My first job was to pipette 80 microliters of 6 different concentrations of HCP into their specified positions in the printer well-plate. We then cut the nitrocellulose paper into slide-shaped pieces and taped them onto the printer so they wouldn't move during printing. When we were setting the heights for the printer needle, one of the pieces of nitrocellulose cracked, so we had to untape and redo the nitrocellulose. Once we finally had the printer set up, we set the first round of printing to run, and we found that the middle spot on the second slide was not printing. We then reconfigured the needle heights and made each height tighter to the nitrocellulose. As we continued to run the machine, we realized that the needle was popping up every time it went to print on the first slide, so we had to tap the needle down every time it was positioned on the first slide. Because the printing was taking so long, we decided to only do 10 runs instead of the original 20 runs planned. Even the 10 runs took over 2 hours to complete!
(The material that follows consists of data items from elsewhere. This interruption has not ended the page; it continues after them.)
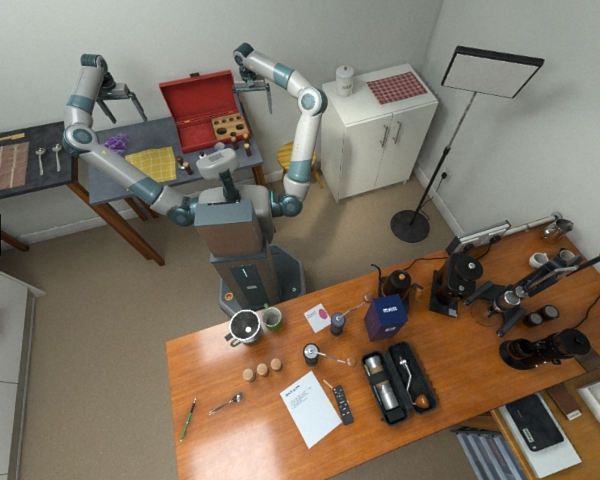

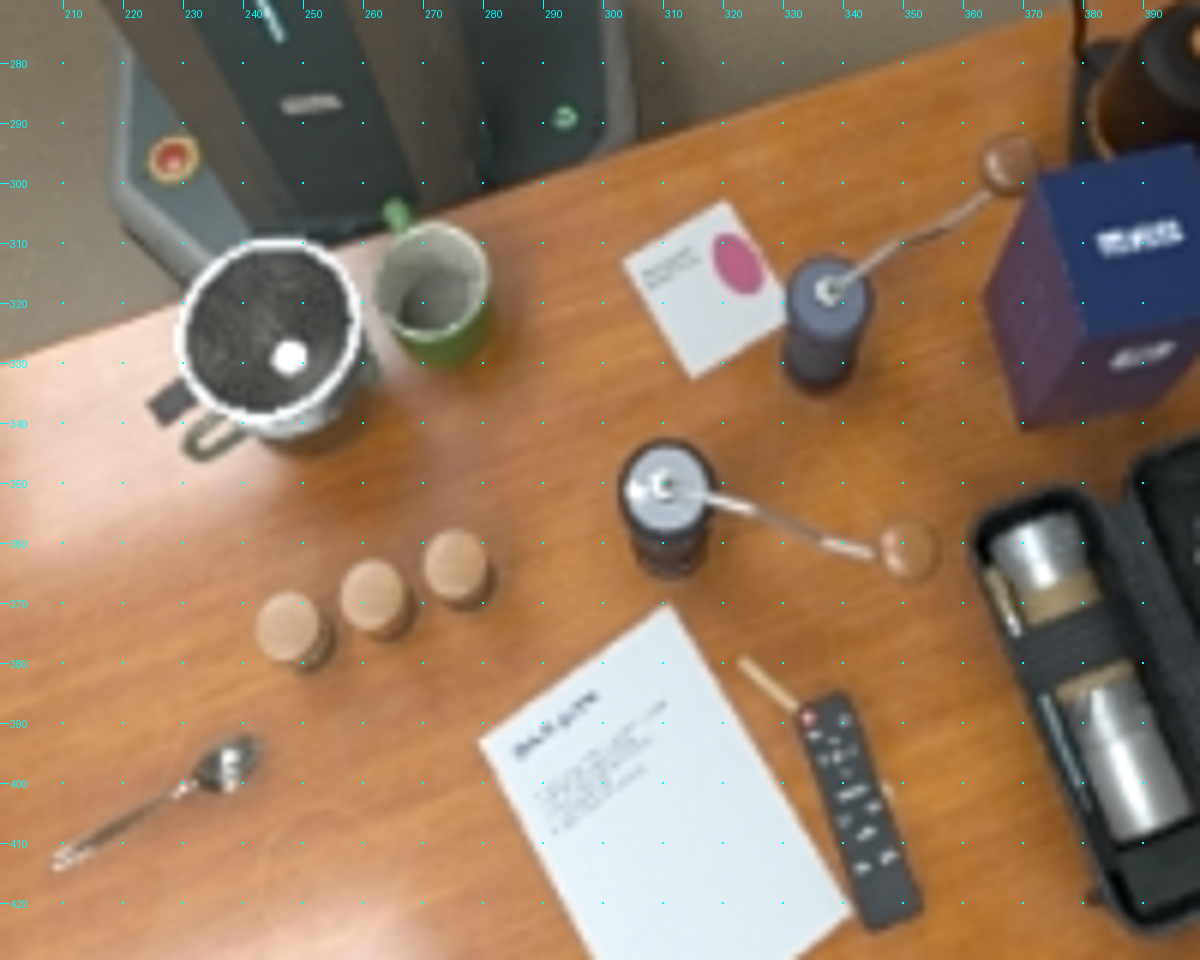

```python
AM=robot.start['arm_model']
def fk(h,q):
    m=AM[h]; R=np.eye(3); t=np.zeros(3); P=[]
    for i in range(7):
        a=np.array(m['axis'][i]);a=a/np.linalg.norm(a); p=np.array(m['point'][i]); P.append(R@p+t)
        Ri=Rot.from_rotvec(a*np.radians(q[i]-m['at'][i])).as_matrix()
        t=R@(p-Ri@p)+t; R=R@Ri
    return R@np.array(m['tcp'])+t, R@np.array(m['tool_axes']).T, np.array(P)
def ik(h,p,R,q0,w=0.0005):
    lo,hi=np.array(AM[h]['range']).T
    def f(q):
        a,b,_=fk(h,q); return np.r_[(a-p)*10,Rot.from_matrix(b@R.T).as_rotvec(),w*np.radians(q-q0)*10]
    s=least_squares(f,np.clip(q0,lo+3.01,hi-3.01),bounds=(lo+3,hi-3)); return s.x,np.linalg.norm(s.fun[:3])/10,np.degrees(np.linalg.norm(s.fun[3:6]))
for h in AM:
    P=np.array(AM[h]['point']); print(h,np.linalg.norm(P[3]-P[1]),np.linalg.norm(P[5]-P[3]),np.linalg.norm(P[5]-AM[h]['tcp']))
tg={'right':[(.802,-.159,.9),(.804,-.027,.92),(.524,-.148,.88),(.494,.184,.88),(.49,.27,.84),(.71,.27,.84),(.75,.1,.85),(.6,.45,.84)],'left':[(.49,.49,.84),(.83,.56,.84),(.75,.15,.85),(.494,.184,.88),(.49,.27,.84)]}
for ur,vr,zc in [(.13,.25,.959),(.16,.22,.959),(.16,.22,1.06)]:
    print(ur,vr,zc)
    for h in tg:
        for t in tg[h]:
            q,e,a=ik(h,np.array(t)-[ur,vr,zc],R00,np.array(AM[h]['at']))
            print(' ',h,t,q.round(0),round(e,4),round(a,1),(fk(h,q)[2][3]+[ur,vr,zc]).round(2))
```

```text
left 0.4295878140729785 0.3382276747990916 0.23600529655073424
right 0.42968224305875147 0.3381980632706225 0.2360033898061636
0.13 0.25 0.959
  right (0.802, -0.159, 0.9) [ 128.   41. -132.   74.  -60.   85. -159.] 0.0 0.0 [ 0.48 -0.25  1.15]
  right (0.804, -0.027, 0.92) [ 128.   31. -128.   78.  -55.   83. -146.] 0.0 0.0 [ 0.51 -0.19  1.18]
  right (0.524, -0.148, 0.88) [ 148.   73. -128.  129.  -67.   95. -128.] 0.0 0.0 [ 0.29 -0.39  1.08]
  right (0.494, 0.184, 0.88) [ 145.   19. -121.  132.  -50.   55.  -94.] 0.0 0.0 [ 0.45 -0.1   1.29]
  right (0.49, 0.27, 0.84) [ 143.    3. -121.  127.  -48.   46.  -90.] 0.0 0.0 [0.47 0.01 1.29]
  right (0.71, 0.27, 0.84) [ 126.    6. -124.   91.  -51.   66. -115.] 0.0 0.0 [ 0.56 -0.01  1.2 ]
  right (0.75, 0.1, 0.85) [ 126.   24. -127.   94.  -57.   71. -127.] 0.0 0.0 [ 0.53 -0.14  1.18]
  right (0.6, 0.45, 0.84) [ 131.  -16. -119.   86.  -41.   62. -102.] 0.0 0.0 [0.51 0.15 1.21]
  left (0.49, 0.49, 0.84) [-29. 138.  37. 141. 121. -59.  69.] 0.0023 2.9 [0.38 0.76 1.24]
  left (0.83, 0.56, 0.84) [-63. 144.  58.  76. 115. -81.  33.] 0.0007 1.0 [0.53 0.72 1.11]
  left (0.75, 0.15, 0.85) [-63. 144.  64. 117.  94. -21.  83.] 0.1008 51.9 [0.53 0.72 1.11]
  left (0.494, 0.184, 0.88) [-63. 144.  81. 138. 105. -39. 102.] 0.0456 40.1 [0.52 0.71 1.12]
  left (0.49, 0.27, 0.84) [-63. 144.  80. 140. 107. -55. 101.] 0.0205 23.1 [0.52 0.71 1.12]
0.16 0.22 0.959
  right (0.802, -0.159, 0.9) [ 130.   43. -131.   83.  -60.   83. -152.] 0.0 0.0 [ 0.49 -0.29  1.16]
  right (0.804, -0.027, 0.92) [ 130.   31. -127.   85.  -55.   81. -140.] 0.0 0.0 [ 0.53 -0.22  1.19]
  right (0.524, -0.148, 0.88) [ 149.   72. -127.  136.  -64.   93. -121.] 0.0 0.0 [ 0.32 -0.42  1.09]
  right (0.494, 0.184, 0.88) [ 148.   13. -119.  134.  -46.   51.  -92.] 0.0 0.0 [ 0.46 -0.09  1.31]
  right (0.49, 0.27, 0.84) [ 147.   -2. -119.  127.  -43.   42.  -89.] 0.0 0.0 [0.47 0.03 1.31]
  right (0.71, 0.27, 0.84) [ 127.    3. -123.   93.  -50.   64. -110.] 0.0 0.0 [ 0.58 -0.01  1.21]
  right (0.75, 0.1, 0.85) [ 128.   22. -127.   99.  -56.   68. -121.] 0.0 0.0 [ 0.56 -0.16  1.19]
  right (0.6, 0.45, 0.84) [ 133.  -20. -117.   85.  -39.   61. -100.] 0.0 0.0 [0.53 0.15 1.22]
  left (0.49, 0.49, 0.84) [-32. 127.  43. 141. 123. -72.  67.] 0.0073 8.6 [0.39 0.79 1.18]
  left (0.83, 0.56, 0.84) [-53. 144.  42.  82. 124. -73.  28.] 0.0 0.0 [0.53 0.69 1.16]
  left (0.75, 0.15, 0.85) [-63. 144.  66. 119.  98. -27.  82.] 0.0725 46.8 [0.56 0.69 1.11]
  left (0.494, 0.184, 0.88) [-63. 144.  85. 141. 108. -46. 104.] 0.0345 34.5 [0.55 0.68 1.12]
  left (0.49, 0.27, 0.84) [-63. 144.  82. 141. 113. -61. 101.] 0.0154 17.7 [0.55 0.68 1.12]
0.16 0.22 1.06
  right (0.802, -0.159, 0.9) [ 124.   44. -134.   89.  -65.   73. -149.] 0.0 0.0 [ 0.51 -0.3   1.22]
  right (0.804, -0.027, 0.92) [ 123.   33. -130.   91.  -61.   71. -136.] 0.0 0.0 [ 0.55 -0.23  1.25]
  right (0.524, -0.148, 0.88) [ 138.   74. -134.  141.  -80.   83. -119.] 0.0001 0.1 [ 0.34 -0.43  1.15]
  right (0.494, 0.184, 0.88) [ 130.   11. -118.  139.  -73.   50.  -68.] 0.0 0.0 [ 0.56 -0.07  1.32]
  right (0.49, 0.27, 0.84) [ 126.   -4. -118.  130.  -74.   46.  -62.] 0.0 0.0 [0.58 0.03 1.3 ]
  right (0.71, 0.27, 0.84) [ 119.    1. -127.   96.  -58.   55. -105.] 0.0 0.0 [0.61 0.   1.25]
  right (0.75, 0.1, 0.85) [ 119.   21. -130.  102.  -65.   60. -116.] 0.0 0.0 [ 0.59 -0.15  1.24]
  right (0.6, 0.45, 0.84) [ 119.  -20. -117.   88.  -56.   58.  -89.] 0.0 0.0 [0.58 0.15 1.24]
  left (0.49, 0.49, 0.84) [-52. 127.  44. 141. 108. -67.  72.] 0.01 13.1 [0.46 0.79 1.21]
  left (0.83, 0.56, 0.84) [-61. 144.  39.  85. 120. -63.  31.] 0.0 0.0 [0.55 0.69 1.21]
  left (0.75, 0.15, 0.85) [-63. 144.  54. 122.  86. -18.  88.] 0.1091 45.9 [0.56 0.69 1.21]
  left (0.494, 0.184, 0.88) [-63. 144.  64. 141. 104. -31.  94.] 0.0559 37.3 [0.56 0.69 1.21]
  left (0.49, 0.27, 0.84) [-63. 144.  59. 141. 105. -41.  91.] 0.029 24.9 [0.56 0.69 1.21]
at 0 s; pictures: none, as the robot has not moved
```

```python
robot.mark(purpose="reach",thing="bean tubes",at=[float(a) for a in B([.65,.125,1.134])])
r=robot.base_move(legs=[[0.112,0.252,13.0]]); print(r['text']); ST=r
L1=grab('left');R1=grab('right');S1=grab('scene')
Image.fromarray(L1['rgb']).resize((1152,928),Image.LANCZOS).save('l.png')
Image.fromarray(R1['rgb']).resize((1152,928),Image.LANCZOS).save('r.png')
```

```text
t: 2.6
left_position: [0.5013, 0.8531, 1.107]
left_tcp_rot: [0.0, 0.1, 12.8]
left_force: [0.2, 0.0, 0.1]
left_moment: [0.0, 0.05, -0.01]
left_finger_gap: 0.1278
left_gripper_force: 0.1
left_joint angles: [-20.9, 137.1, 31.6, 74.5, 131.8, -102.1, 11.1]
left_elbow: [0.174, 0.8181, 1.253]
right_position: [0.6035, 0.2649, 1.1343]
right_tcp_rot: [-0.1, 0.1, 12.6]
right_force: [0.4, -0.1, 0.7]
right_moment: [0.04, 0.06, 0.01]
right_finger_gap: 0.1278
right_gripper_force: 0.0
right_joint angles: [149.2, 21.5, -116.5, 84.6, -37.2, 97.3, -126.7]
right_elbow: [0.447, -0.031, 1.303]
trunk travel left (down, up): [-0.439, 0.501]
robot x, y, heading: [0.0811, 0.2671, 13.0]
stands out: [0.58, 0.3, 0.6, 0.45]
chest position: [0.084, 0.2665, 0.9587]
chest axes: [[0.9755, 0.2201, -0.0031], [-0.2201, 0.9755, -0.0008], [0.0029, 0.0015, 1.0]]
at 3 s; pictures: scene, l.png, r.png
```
I look forward to returning to RPI next week to see what data they collected from this experiment!

More Amino Acids

Last Friday (September 20th), I returned to RPI for more lab work. I had a shorter day today because I had to leave early to go to Massachusetts for a horse show. This week, I continued to work on preparing amino acid solutions. I finished the rest of the 20 amino acids that I started to make last week! These amino acid solutions will eventually be used in microarray experiments.
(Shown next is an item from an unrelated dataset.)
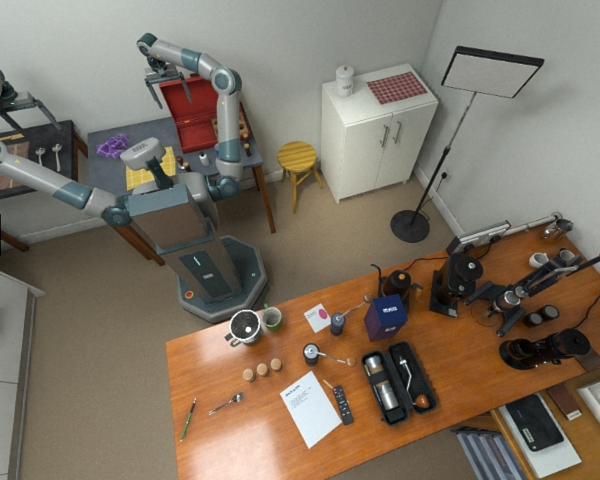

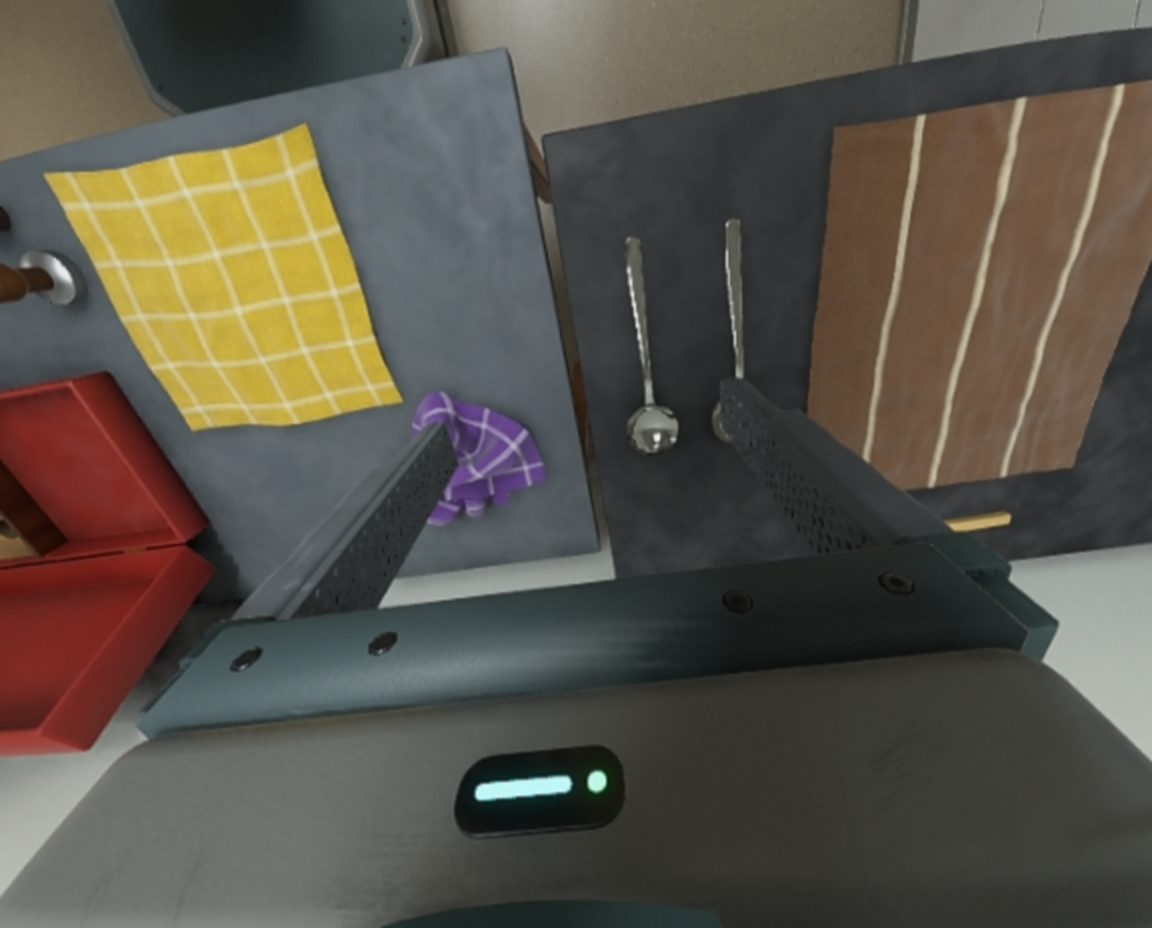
I will not be able to go to RPI next Friday because I am participating in a program at Cornell, but I'll look forward to returning on October 4th!!

Data Preparation and Amino Acids

Yesterday (September 13th), I went over to RPI for more work in the lab. I got to see the gel I prepared last week! Unfortunately, the gel turned out useless because it had too many metal ions which caused there to be what was basically an extended row of dye instead of separated bars. The gel was still helpful, though, because now we will not attempt any more gels with those types of solutions!
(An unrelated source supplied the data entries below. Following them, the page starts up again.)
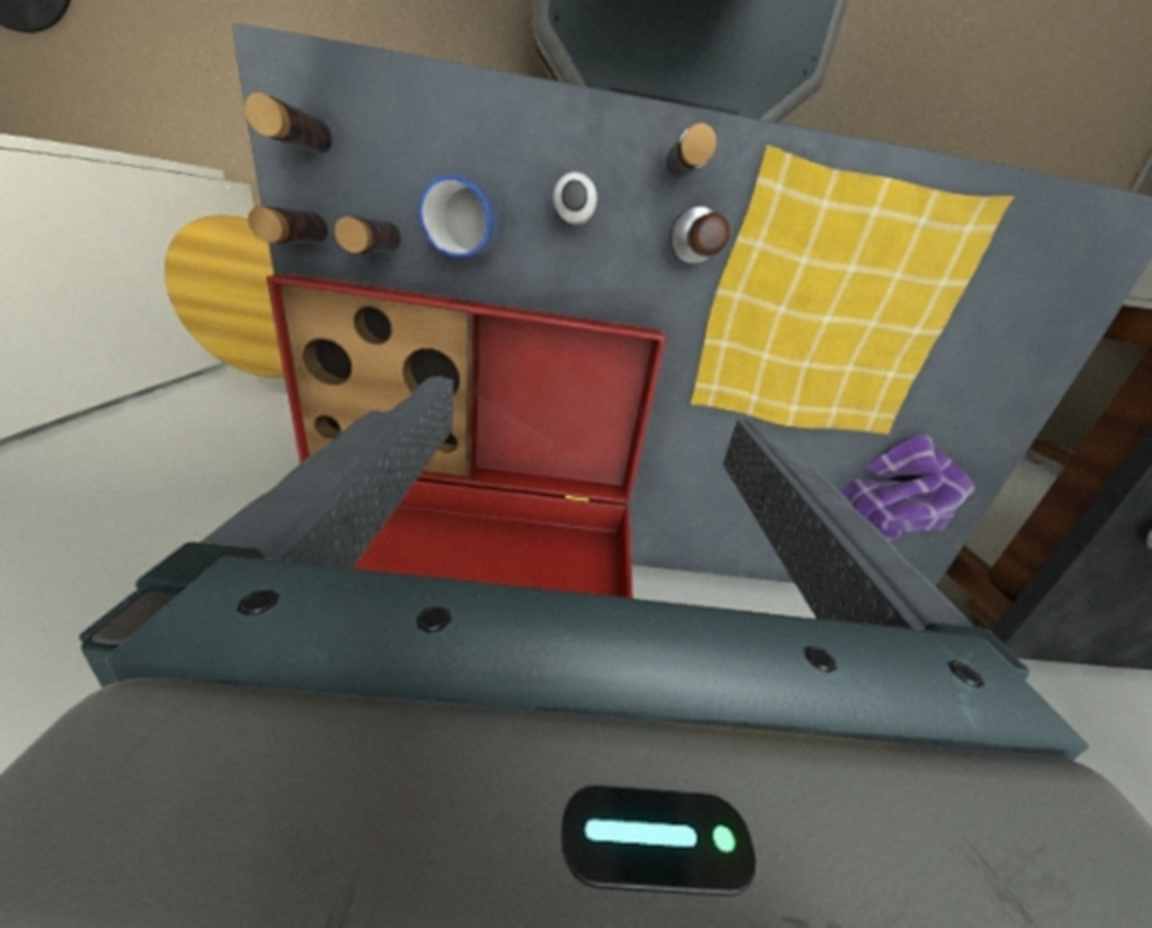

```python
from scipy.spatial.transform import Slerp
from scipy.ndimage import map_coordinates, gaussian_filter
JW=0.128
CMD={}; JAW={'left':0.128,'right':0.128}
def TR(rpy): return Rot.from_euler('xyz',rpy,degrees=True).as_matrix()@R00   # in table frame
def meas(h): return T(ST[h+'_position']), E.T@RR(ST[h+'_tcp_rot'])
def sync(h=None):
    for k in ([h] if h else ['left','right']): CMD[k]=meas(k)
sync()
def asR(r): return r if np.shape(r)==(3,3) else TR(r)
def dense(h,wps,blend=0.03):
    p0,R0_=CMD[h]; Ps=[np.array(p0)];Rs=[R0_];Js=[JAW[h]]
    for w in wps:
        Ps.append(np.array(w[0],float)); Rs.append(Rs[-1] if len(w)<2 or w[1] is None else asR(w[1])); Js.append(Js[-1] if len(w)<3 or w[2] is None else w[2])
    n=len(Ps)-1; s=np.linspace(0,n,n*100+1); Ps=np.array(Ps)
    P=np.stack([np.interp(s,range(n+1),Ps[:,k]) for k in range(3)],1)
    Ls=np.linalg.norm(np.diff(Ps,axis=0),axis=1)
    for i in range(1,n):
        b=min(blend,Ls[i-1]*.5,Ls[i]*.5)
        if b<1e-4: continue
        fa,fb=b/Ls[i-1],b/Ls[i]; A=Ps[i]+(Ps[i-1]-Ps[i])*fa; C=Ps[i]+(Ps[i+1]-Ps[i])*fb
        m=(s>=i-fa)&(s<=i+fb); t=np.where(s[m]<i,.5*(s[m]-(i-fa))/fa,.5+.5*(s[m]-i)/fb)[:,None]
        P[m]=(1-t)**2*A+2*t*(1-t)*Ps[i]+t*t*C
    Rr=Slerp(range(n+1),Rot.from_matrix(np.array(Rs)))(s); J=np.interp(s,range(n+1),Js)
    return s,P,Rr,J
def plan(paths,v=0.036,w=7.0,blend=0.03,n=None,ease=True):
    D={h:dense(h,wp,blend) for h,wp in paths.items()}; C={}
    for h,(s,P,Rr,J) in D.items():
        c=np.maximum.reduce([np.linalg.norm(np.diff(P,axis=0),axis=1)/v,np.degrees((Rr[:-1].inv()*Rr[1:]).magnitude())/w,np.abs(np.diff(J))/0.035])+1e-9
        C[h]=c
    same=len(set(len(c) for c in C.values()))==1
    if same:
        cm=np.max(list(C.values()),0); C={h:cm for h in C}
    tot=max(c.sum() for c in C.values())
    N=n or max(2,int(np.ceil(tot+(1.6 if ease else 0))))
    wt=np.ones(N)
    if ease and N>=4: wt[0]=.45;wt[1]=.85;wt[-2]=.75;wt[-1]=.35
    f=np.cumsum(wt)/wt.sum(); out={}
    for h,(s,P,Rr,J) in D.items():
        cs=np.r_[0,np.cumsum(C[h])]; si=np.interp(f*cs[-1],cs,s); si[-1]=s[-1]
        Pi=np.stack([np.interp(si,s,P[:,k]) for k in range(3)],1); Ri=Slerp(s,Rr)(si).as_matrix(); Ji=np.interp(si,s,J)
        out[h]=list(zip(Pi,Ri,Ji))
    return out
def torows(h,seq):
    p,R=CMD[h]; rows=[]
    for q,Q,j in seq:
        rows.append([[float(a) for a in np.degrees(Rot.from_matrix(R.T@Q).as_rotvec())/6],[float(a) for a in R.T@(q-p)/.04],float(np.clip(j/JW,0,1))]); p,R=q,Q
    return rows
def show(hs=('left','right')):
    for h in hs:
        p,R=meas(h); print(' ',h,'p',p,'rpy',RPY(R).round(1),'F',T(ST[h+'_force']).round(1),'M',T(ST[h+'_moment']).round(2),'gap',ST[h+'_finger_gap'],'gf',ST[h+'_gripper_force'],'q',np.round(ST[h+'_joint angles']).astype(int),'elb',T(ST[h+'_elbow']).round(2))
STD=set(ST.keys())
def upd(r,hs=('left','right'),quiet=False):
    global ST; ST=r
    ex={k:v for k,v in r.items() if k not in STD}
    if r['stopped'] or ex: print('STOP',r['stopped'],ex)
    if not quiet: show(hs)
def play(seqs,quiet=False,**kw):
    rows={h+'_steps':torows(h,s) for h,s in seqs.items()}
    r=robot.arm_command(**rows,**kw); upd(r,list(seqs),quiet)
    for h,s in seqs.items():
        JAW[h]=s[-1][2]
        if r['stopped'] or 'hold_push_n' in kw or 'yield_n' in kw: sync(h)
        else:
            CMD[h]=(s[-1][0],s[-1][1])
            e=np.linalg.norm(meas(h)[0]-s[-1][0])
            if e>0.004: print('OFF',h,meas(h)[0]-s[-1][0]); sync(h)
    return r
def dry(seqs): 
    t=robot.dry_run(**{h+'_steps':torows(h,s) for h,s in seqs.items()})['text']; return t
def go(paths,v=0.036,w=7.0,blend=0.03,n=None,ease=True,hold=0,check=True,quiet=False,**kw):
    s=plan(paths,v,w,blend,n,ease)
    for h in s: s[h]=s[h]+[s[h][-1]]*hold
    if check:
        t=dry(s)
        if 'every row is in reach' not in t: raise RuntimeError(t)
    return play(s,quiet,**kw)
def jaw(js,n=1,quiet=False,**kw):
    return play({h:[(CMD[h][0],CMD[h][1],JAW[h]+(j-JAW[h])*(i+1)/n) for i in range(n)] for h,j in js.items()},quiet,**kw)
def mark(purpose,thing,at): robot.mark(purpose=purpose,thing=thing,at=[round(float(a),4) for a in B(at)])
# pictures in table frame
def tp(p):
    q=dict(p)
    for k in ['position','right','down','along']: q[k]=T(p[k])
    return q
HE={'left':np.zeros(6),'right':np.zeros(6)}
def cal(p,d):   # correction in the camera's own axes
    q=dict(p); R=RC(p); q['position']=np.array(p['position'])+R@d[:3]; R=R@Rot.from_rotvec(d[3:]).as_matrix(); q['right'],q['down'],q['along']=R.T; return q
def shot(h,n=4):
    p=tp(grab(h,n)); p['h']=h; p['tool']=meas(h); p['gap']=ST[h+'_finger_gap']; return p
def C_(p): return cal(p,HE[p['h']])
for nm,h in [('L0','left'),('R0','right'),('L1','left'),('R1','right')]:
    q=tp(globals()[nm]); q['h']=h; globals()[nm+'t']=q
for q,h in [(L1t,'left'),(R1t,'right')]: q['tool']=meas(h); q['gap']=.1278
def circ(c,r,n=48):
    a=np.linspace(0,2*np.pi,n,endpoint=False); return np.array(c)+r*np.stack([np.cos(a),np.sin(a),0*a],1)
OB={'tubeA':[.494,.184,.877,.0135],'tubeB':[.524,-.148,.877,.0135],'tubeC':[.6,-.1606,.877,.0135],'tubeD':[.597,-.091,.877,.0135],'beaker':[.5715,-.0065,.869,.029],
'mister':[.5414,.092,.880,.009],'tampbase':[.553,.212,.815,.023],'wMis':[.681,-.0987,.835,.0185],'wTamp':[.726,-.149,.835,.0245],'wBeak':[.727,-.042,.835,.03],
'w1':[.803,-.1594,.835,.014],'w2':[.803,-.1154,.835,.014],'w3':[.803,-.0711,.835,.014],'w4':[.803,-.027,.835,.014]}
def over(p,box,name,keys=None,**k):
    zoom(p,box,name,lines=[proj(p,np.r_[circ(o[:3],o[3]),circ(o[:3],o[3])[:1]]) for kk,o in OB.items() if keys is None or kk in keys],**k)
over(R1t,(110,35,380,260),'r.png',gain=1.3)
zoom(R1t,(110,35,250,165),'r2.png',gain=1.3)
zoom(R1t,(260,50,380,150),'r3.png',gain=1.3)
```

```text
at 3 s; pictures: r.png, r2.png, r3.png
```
My first job for the day was to compile some of the data from our previous Claudin-5 microarrays. For each of our past experiments, we have pixel intensity data for the resulting microarrays. At this point, we want to compile all of the past data to be able to look at it as a whole. On JP's computer, each past experiment has it's own folder, so I copied an .mev converter file into each folder. After doing so, I opened the .mev converter file and all of the .mev files for a certain experiment, and I moved all of the data into the converter file. After doing so for every experiment, the .mev converters were ready to run, and they will be run by next week!

My second job was to prepare tubes to make amino acid solutions. I labeled each tube:
Three-letter code (one-letter code)
Mg amino acid to be added
mL solution to be added

After doing this for all 20 amino acids, I then began to add the specified amount of each amino acid to its specified tube.

I can't wait to continue my research next Friday!!